仮称・はとがやの湧き水の里に関連して(13)

公園内の水路を確保するための環境整備作業を数日間行いました。公園脇の水路が一部止水されていましたが、コンクリートの塊や汚泥などを除去して水路が環流できるように作業を行いました。その作業中に汚泥の中から小さなヤゴが出てきました。流れのない汚泥状の中でも生育しているのには感心させられました。通水した後にはメダカが泳いでいたり、オオシオカラトンボが頻りに産卵したりしていました。しかし、定期的に水路の管理をしていかないとヘドロが堆積するので力仕事が増えそうです。
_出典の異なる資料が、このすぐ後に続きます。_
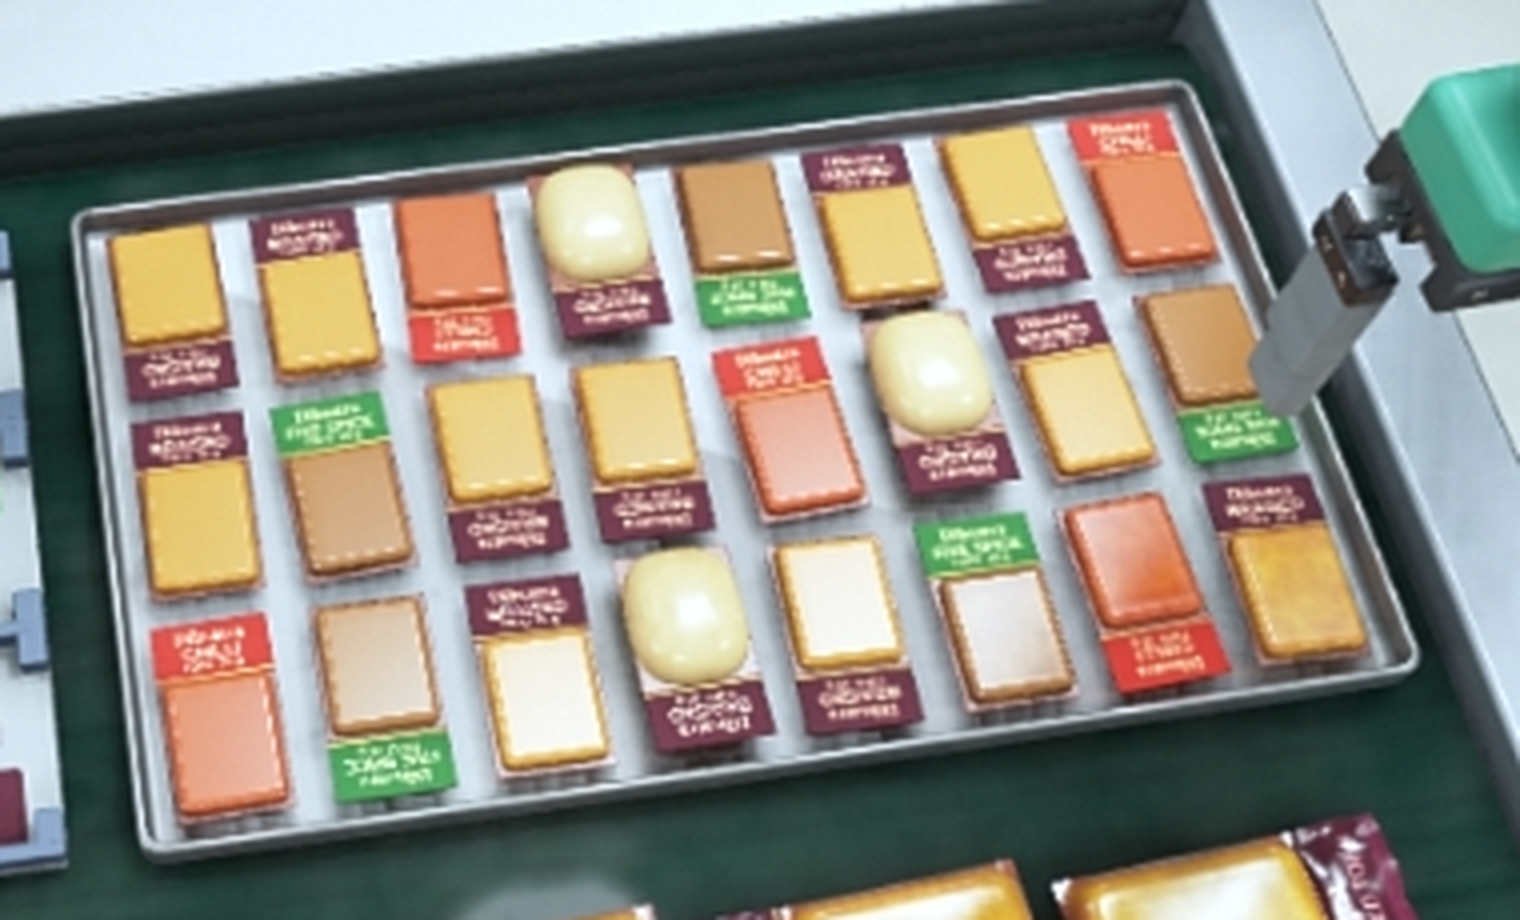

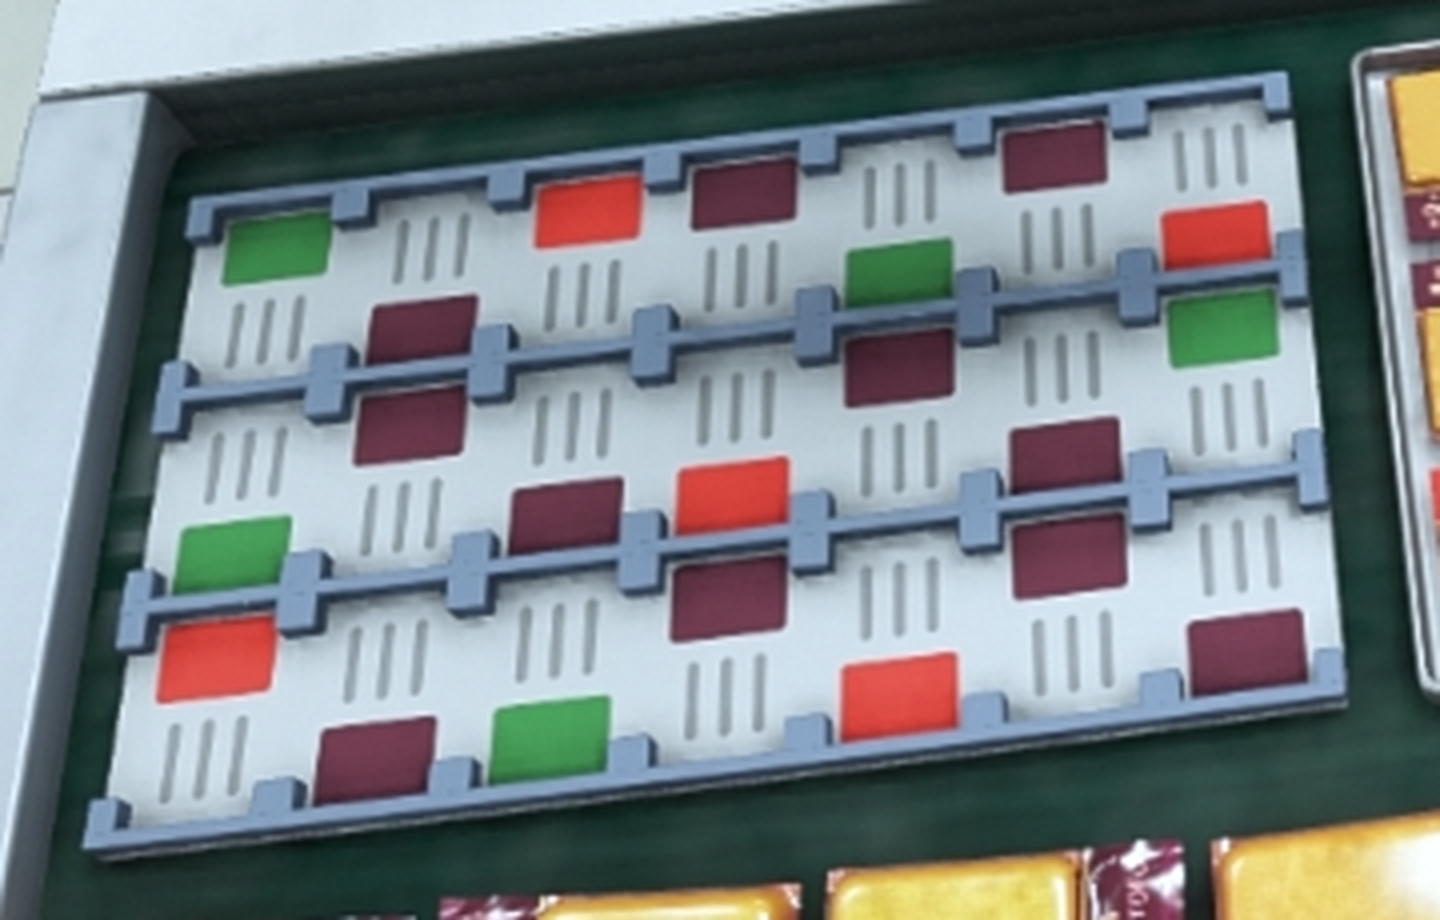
昨年、11月に見沼田んぼで育成しているタコノアシの種子を散布しておいたところ発芽してきました。囲いをして名札をつけておきましたが、雑草と間違われて抜かれてしまいました。それでも遅れて発芽してきたものがあり、何とか生育し始めているようです。現在、6cmほどの高さに生育しています。

タコノアシ育成中 発芽したタコノアシ 菖蒲田
池のヘドロや芥の除去作業 通水された水路

 昨年植樹した3本のハンノキの葉が枯れているので見るとハンノキハムシが増殖していました。以前からあるハンノキの大木3本がハンノキハムシにやられているので自然の成り行きに任せるしかないかと思っています。